ペレルマン氏「自分の証明正しければ賞不要」

2006年08月22日23時09分

 スペイン主要紙エルパイスは22日、米誌ニューヨーカーがペレルマン氏に行ったインタビュー内容を報じた。その中で同氏はフィールズ賞を断った理由を「自分の証明が正しければ賞は必要ない」と説明。現在の数学界や、有名になって注目される境遇に嫌気がさした気持ちを吐露した。

 ペレルマン氏は昨年12月、サンクトペテルブルクステクロフ数学研究所を辞めた後は研究の世界から姿を消し、他の研究者との連絡もほとんど絶っていた。

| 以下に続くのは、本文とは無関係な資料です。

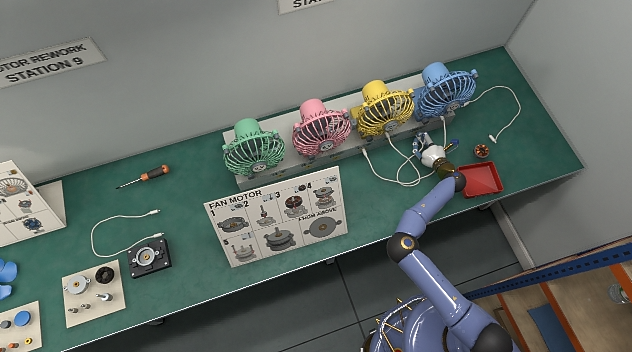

 「私は数学界から引退した。もうプロの数学者ではない」と言明。その理由として、「有名でなかった頃は(数学者の職業について)何を言っても大丈夫だったが、有名になると何も言えなくなってしまう。だから数学を離れざるをえなかった」などと述べた。

 同氏が論文を発表した後、それに基づき他の数学者が発表した論文に対し「自分にはどんな新しい貢献なのかはっきりしない」と不快感を表明。自分の研究を土台にした業績合戦が繰り広げられる状況になじめない気持ちを示唆した。

 同氏は現在無職で、サンクトペテルブルクの郊外で母親と生活。わずかな貯金と元数学教師の母親の年金だけが生活の糧で、「(授賞式が開かれる)マドリードに行く費用もない」という。